Delicate dahlias mingle with cherry tomatoes and leafy kale. Golden marigolds shine alongside lillies, zinnia and fragrant vintage. Budding morsels of cauliflower and broccoli nestle in their frilly leaves… well I admit, the gophers did enjoy nibbling the cauliflower! My mountain gardens are gloriously abloom and verdant, and I’m surprised to find that I haven’t yet written of my cherished patch of vegetables and flowers. They’ve been an oasis during these unsettling times.
The outdoor garden sprung to life last spring, a reaction to the pandemic, like a lifeline during these unprecedented times. From building the enclosure – to protect from deer – to constructing the beds and a delightfully Japanese-inspired gate, to seeding and planting, the garden was a family project we all took pride and delight in. Then, we were embraced in our covid-bubble of seven and the garden was a solace. Now, I can’t imagine our home without it.
Admittedly it yielded very little the first year, but this second summer not only is it much more profuse, it’s a haven of calm and colour. I’ve always had ample flowers in pots and planters wherever we happened to be living, but this actual garden has ‘home’ stamped and embedded in it, deep down to its roots. We’re now in Canada for much of the year, not travelling afar, and the joy of gardening has become a marker of being settled… and that’s more than alright. The show stopper this year might well have been a single lupine; but oh what a beauty she was! And now as the tomatoes ripen and the carrots are still too dainty to pick, gorgeous white Murilea lilies have burst forth – simple, elegant late bloomers. It’s been such a joy to stroll to the garden and pluck blooms for bouquets and small posies for the guest room.

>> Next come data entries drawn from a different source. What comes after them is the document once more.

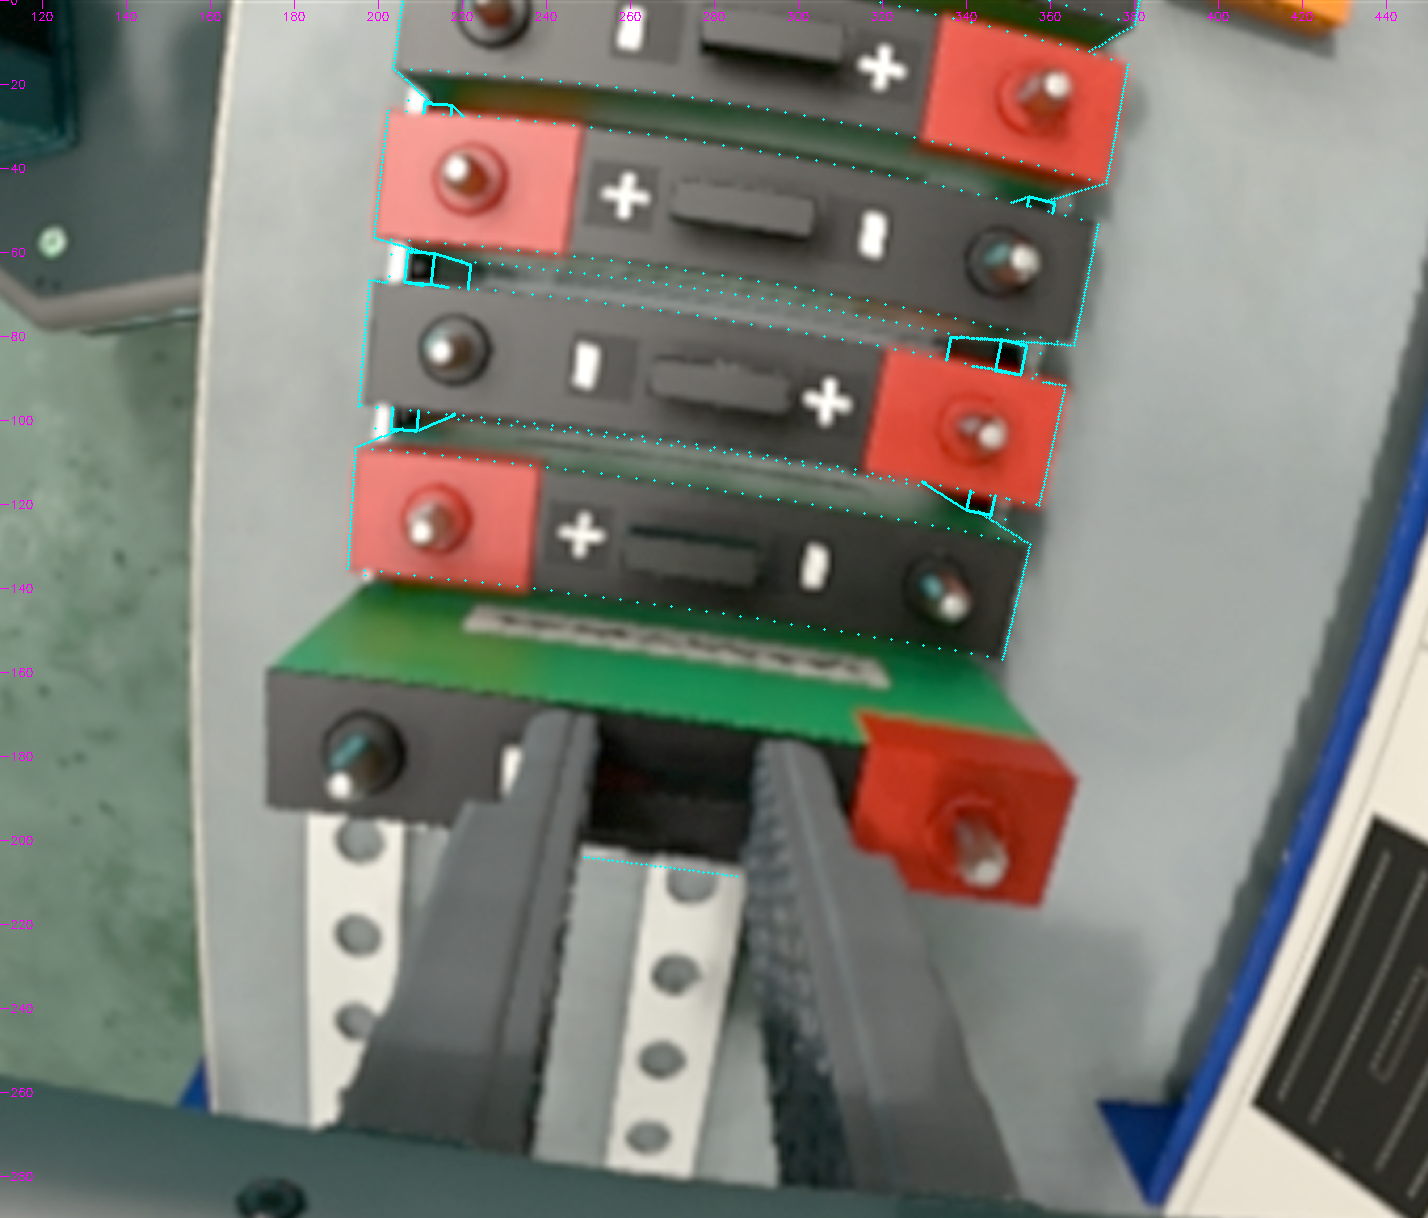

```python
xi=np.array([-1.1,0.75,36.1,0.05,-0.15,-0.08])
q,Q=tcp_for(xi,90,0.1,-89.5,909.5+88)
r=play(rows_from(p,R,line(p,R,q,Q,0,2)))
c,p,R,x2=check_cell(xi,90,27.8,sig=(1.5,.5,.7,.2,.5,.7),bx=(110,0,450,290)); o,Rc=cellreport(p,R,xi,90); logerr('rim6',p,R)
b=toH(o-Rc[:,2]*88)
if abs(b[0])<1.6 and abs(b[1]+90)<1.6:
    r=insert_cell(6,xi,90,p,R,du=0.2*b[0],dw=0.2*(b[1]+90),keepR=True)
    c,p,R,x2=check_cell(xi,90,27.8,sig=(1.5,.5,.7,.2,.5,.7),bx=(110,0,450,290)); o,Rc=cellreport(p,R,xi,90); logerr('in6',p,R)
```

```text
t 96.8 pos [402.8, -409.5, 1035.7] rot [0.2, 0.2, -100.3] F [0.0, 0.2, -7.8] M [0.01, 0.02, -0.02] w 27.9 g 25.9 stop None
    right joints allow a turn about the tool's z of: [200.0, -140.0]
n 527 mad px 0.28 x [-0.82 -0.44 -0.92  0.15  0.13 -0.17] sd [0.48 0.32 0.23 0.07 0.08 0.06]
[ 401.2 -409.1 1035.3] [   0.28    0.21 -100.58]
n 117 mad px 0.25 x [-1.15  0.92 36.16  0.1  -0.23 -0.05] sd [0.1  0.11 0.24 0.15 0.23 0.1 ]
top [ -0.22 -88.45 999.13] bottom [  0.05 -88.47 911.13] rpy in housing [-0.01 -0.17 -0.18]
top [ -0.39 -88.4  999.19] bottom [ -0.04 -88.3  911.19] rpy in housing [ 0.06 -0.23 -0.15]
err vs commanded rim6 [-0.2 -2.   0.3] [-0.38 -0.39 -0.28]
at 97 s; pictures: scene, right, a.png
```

Alongside the garden we’ve embarked on more landscaping… pines, maples, lupines, wildflowers and peonies. The peonies, I might add, stubbornly refused to bloom again this second year. Each morning it’s a walk of discovery to inspect what the deer might or might not have munched through during the night. Our mountain property is supposedly full of ‘deer resistant’ plants as is the norm here, yet a recently transplanted hollyhock from my parent’s garden was eagerly gobbled up just as it was about to burst forth. It’s an ongoing balance as we share this environment with the local fauna. Just a few months ago, the new-born dappled fawns tentatively browsed the grounds, making sure not to wander too far from their mamas. Now they amble through with confidence, hoping for something new to interest them. Somewhat more welcome are the blue jays, hummingbirds, bees and butterflies.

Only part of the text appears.